All this leaves Marcus extremely skeptical of the notion, publicly seized upon by President Trump in his announcement of an “AI Action Plan,” that there is a race to build AI out there to be won.
“The winner of the race with China is not going to be the person that builds the larger LLM,” he said. “Nobody’s going to get a lasting advantage there.”
But somebody who discovers “something that is genuinely new” might be able to make that great leap forward. And in a conversation after the talk, Marcus suggested that Trump’s attacks on science increased the odds that this somebody would be working in China: “It’s probably not going to be the country that’s decimating its scientific institutions.”

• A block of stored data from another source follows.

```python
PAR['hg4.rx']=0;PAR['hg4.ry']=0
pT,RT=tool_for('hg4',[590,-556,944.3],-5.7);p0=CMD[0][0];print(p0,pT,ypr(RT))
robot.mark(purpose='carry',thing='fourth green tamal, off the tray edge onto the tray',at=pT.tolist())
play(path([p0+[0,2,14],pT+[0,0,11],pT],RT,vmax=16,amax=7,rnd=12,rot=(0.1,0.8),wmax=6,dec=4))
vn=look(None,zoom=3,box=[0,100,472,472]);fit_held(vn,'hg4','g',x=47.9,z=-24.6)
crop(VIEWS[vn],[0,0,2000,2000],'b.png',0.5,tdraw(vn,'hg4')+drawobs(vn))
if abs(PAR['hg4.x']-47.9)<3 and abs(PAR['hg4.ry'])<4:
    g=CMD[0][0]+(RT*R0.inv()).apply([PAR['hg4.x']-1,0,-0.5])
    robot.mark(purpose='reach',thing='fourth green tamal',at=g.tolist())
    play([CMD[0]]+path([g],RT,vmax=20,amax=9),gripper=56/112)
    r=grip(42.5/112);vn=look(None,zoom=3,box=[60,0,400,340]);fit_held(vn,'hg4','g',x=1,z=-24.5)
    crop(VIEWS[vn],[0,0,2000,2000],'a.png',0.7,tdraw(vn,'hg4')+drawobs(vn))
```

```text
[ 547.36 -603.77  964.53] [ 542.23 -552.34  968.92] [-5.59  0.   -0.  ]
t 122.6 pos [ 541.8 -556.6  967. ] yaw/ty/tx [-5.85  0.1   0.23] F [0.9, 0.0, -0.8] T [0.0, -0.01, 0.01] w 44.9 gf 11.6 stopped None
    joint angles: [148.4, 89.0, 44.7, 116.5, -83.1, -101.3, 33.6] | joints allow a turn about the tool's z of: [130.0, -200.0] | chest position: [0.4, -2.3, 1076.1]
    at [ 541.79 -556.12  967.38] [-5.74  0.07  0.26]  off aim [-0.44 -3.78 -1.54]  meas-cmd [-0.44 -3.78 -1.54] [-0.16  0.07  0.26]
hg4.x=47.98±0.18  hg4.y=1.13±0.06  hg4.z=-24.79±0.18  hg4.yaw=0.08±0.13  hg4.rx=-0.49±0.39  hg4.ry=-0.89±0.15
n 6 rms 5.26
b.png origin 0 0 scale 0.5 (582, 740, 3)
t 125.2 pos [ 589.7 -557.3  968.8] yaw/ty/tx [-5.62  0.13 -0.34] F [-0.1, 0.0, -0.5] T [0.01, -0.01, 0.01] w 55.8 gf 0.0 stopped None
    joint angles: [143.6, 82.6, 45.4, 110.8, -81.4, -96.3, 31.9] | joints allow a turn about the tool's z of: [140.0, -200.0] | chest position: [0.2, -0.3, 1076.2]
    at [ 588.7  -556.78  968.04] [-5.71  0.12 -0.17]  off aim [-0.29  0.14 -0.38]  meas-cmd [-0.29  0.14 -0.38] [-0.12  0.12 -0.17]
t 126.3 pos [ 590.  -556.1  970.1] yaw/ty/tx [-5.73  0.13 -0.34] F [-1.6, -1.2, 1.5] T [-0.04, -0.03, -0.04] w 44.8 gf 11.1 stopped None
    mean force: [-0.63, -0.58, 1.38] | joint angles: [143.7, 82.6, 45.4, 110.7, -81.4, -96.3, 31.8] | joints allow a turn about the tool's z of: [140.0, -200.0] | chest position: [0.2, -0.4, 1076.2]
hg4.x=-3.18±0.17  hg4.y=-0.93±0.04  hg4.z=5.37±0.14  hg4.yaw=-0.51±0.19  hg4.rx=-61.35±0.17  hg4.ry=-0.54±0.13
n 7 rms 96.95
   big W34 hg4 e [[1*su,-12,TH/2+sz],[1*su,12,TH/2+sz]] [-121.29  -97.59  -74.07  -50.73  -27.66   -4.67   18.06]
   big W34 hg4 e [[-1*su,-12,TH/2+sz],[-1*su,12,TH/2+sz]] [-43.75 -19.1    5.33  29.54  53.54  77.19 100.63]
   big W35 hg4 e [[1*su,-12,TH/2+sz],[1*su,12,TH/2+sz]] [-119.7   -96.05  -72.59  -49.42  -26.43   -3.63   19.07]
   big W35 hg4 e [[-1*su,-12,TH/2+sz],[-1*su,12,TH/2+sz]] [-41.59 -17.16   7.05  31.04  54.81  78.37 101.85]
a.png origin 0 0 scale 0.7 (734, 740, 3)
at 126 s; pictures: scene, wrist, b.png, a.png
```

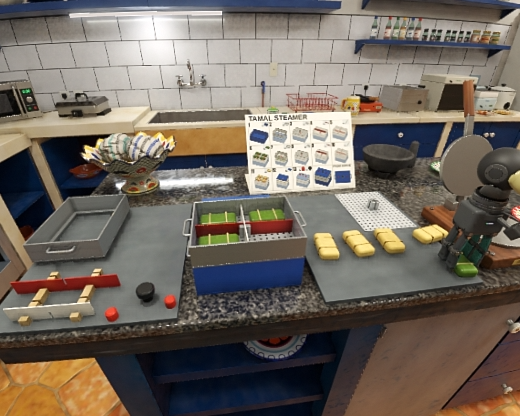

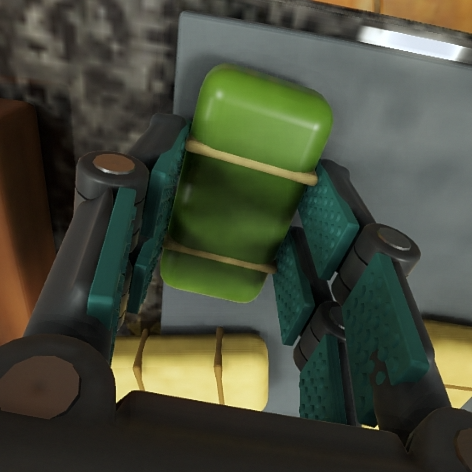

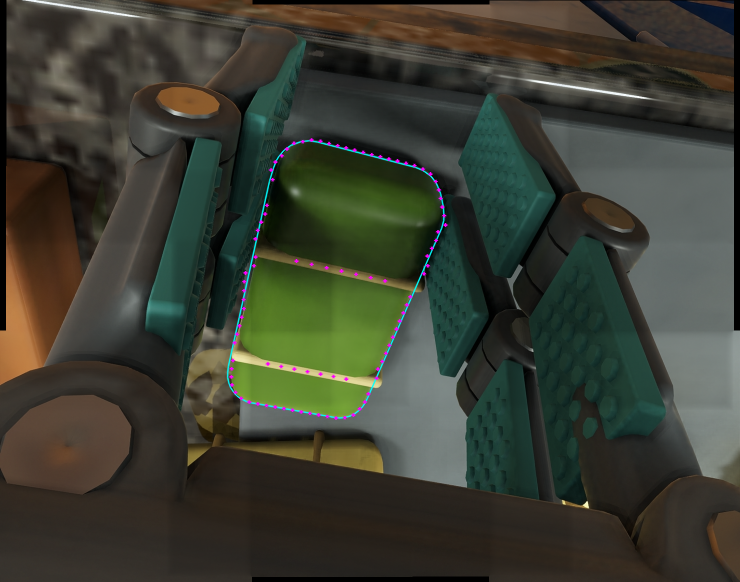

So what positive potential does Marcus see in this field? He emphasized a point I keep hearing from people working to build AI applications: AI can do its best work when it is not coded to be anybody’s everyday check-in or personal companion and is instead trained to focus on specific, narrow domains and tasks.
Marcus gave the example of the Google subsidiary DeepMind’s AlphaFold, a model that analyzes protein structures for medical research and led to its developers winning a share of the Nobel Prize in chemistry last year.
“It’s not an LLM,” he said. “It’s a purpose-built thing. It doesn’t have all of these security problems. It’s not a chatbot trying to be one size fits all, that does everything.”